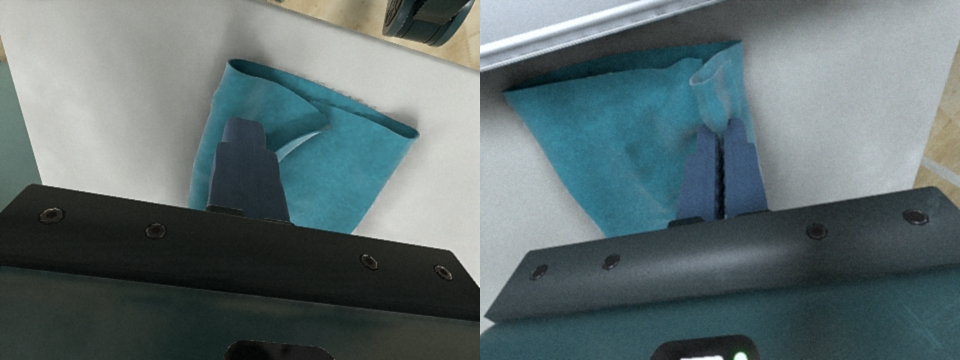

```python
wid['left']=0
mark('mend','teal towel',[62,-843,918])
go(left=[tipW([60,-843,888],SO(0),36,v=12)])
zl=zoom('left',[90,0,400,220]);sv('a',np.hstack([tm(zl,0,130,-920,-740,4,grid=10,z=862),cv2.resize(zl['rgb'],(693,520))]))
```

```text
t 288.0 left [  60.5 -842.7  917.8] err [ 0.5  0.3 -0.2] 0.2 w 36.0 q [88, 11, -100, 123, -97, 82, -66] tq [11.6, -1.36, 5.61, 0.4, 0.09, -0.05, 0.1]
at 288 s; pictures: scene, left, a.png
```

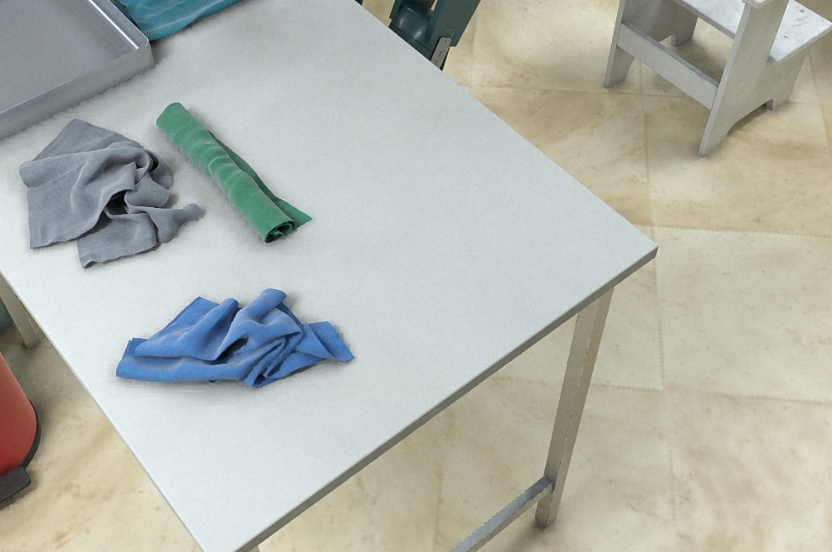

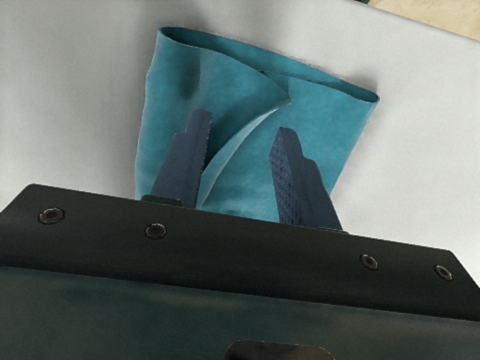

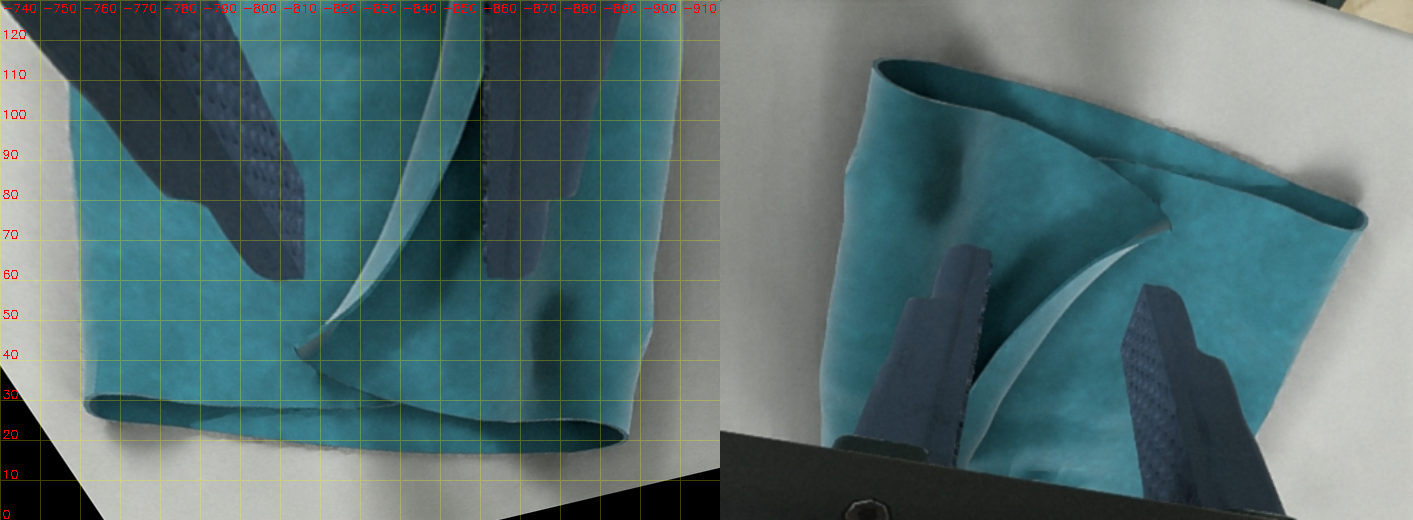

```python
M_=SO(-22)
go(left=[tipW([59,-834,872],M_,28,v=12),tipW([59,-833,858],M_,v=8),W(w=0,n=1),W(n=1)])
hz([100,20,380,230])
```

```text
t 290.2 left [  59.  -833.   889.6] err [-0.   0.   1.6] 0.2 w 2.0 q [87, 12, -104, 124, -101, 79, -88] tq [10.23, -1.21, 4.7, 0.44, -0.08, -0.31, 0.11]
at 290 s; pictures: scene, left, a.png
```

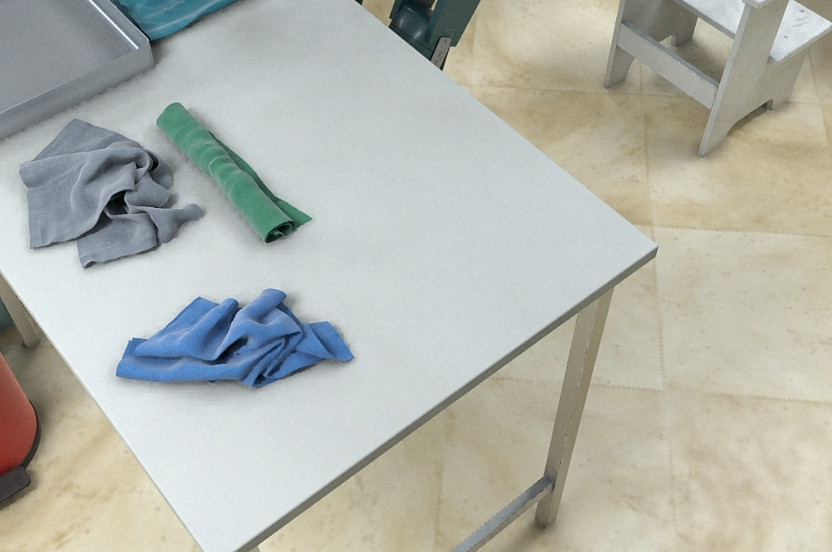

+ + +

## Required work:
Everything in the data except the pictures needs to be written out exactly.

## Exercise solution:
```python
wid['left']=0
mark('mend','teal towel',[62,-843,918])
go(left=[tipW([60,-843,888],SO(0),36,v=12)])
zl=zoom('left',[90,0,400,220]);sv('a',np.hstack([tm(zl,0,130,-920,-740,4,grid=10,z=862),cv2.resize(zl['rgb'],(693,520))]))
```

```text
t 288.0 left [  60.5 -842.7  917.8] err [ 0.5  0.3 -0.2] 0.2 w 36.0 q [88, 11, -100, 123, -97, 82, -66] tq [11.6, -1.36, 5.61, 0.4, 0.09, -0.05, 0.1]
at 288 s; pictures: scene, left, a.png
```




```python
M_=SO(-22)
go(left=[tipW([59,-834,872],M_,28,v=12),tipW([59,-833,858],M_,v=8),W(w=0,n=1),W(n=1)])
hz([100,20,380,230])
```

```text
t 290.2 left [  59.  -833.   889.6] err [-0.   0.   1.6] 0.2 w 2.0 q [87, 12, -104, 124, -101, 79, -88] tq [10.23, -1.21, 4.7, 0.44, -0.08, -0.31, 0.11]
at 290 s; pictures: scene, left, a.png
```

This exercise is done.